Мой отец сидит за своим длинным столом из красного дерева и выглядит так, словно постарел еще больше, чем за время, прошедшее с тех пор, как похитили Изабеллу. У него морщинистый лоб, опущенный рот, тени под глазами, и я могу поклясться, что на висках и в коротко подстриженной бороде стало больше седины, чем было раньше.
Я подхожу к одному из кожаных кресел перед столом и опускаюсь в него, чувствуя волну беспокойства. Раньше кабинет моего отца казался мне безопасным местом с огромными окнами за письменным столом, выходящими в сад, через которые струится солнечный свет, с книжными полками от пола до потолка, заставленными книгами всех видов, и теплыми ароматами кожи, дерева и ванильного табака, наполняющими каждую его часть. Но сейчас все, что я чувствую, это тяжелое предчувствие, как будто надвигающаяся буря сосредоточилась здесь, и меня вот-вот подхватит.
— Мне нужно тебе кое-что сказать. — Мой отец потирает подбородок, выглядя более измученным, чем я когда-либо видела его.
— Это из-за Диего? — Я стараюсь, чтобы мой голос не дрожал, но ничего не могу с собой поделать.
— В некотором роде. — Он вздыхает. — Ты подслушивала под дверью прошлой ночью, Елена. Ты слышала, о чем я говорил с твоей матерью. Мы говорили об этом по дороге наверх.
— Диего хочет, чтобы я стала его женой, чтобы наша семья загладила вину за Изабеллу. — Слова выходят заученными и оцепенелыми. — И мама просит тебя отдать меня ему, чтобы он перестал преследовать и нападать на нашу семью, грузы и дом.
— Так и есть. — Он откидывается на спинку стула, устало глядя на меня. — Мне жаль, что тебе вообще приходится слышать об этих вещах, Елена. Мне жаль…
— Что мне приходится так быстро взрослеть. — Я повторяю его вчерашние слова в ответ. — Я знаю. И ты знаешь, что мне двадцать лет. Я справлюсь с этим. Просто скажи мне, что происходит…
Мой отец кивает, его кадык подергивается в горле, когда он с трудом сглатывает.
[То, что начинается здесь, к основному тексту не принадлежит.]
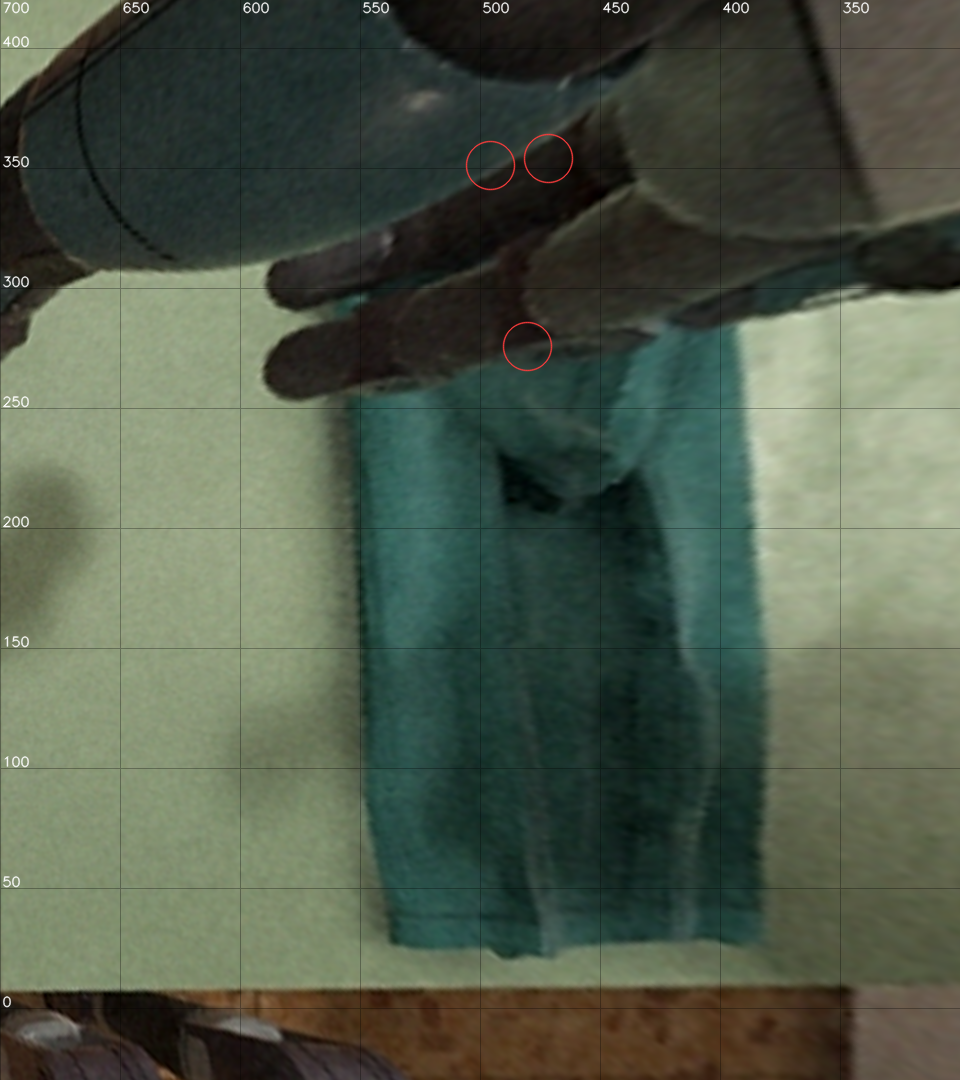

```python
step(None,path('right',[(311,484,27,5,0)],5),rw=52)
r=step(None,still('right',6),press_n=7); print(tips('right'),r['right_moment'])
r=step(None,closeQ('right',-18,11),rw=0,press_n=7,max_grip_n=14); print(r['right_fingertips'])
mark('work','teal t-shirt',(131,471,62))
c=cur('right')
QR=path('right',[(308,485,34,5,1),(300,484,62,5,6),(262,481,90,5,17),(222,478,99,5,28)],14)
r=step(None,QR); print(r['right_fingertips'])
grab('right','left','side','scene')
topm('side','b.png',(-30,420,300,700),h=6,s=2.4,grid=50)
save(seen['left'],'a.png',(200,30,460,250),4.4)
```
— Была заключена сделка, когда этот ирландец Найл вытащил твою сестру. Мы заключили торговый союз с некоторыми мафиозными семьями в Штатах, и в обмен они сказали, что пришлют нам подкрепление. Мужчин, чтобы помочь защитить наши позиции здесь.
При этом по моим венам пробегает холодок.
— И они отступили?
— Вообще-то, нет. — Рот моего отца дергается. — Хотя я думал, что они могут. Они посылают людей, как и обещали. И они посылают с ними кое-кого еще, чтобы вытащить тебя отсюда.
Я пораженно смотрю на него.
— Что ты имеешь в виду?
— Ты вернешься с ним в Бостон. Останешься с Изабеллой и ее мужем, пока все это не уляжется, или так долго, как ты захочешь.
— Я ухожу от тебя? Мамы? — Мое горло мгновенно сжимается от эмоций, а желудок сжимается узлом. Мысль о том, чтобы уехать так далеко, вызывает у меня панику другого рода, особенно при осознании опасности, с которой сейчас сталкиваются мой дом и семья. Что, если я никогда их больше не увижу?